Hayes-Cha and her husband spent some time talking with their four kids about how she got cancer to make sure they knew it wasn’t their fault. Her elder son was under the impression that cancer spread by hugging. Joanie blamed it on her infant twin brothers. “Their world is so different. The way they think about things is just amazing,” Hayes-Cha says. “Those conversations were the most enlightening as far as getting inside my kids’ heads.”
Harriet Berman, PhD, a child psychologist with The Wellness Community, suggests this conversational ploy should work at any age. “Ask your kid: ‘What is this like for you? Because I’ve never been 10 years old and had a parent with cancer. I really want to learn from you what this is like.’ ” Even if they won’t talk about it, it at least gives them tacit permission to talk with somebody.
Some kids know exactly what they need. Hillary Nelson’s son Ryan was 6 when she told him about her breast cancer and the treatment plan. He quickly set some ground rules: He didn’t want his friends to know, and he wanted her to wear a wig around him. In a letter to another boy, he confessed that he thought he’d laugh at her because she would look silly without hair.
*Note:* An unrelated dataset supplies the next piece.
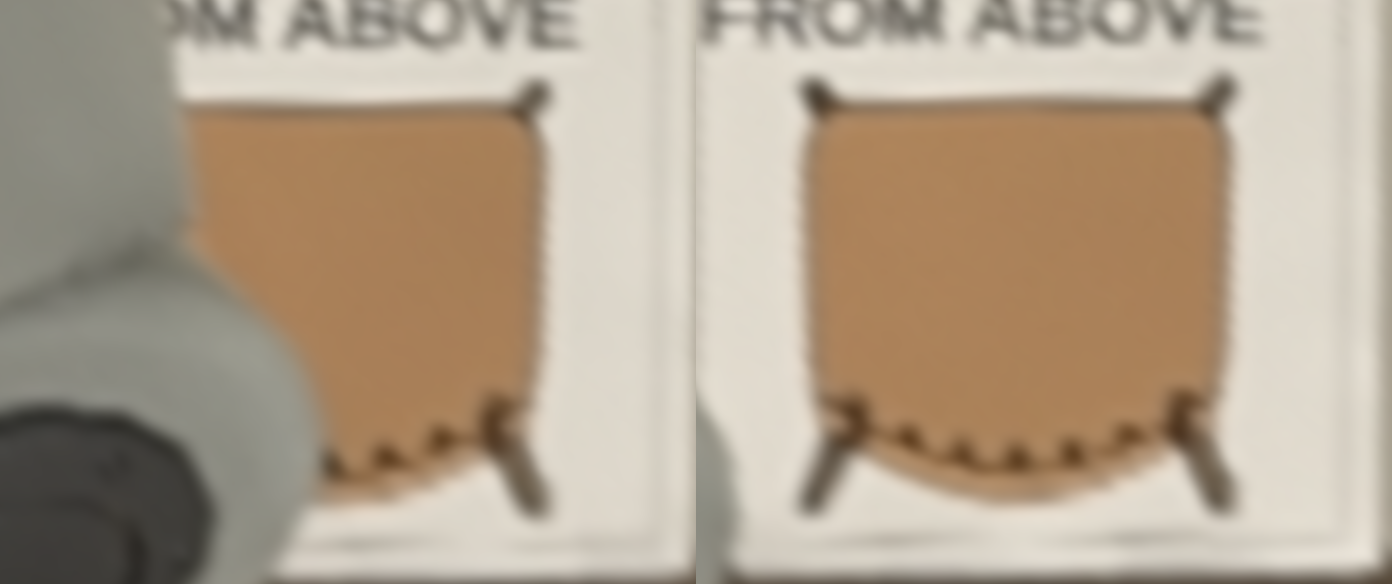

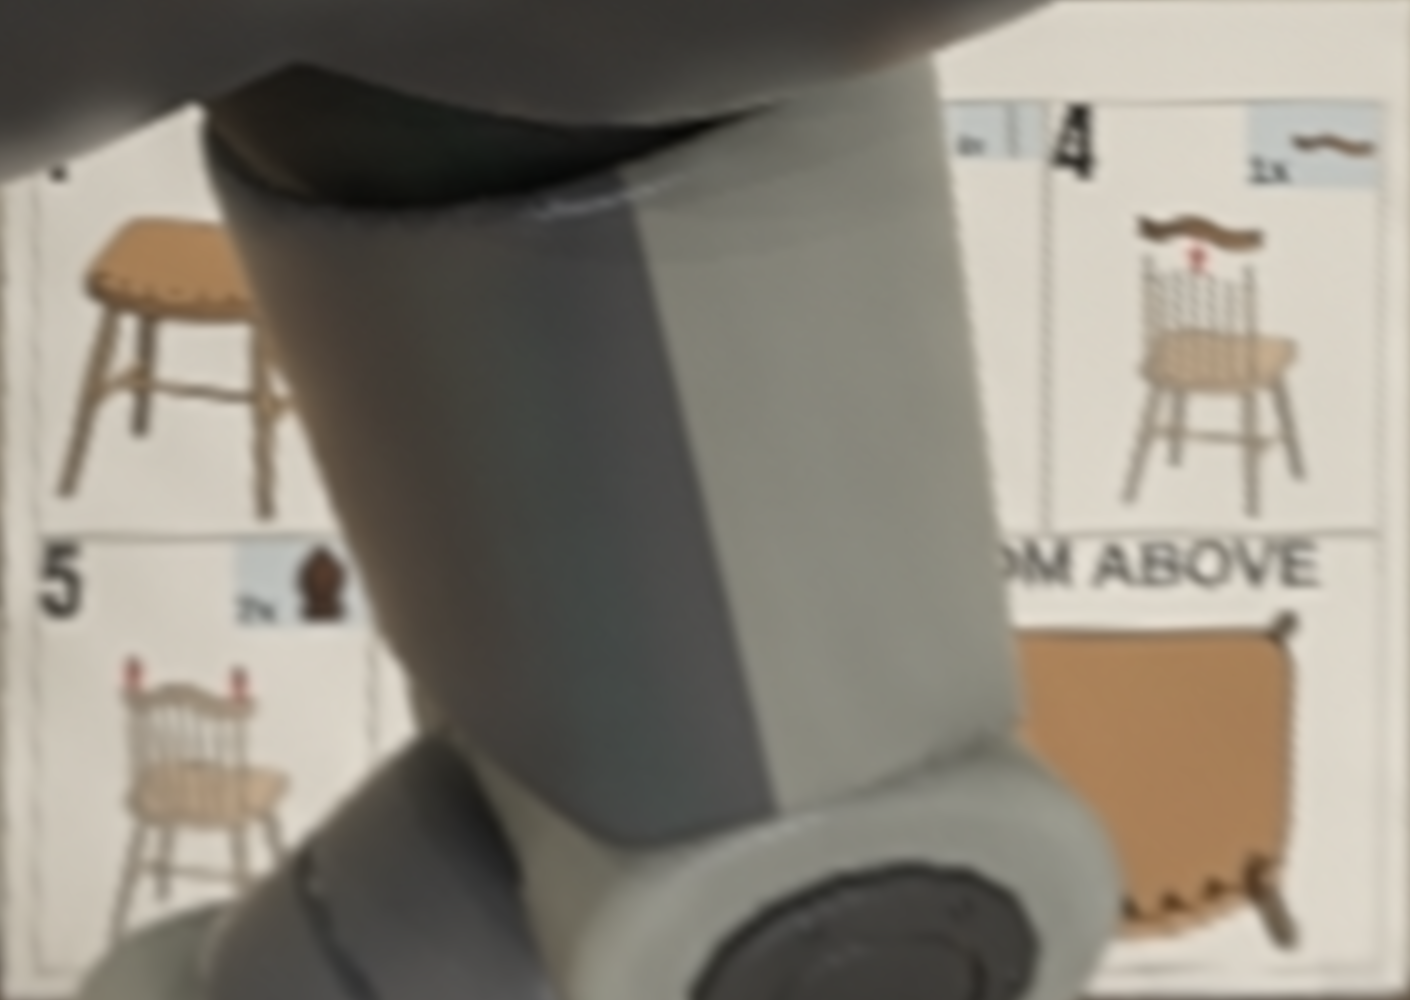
Experts can speculate, says Berman, “but we can’t know the deep emotional impact without hearing it from them … . I don’t think there is any great wise way to know what your kid’s experience is, and to reconcile all of this. It’s about being patient and going through this experience together.”
Parents and children both need to process, she says: “Again and again. Because as we grow, the meaning of things changes dramatically.”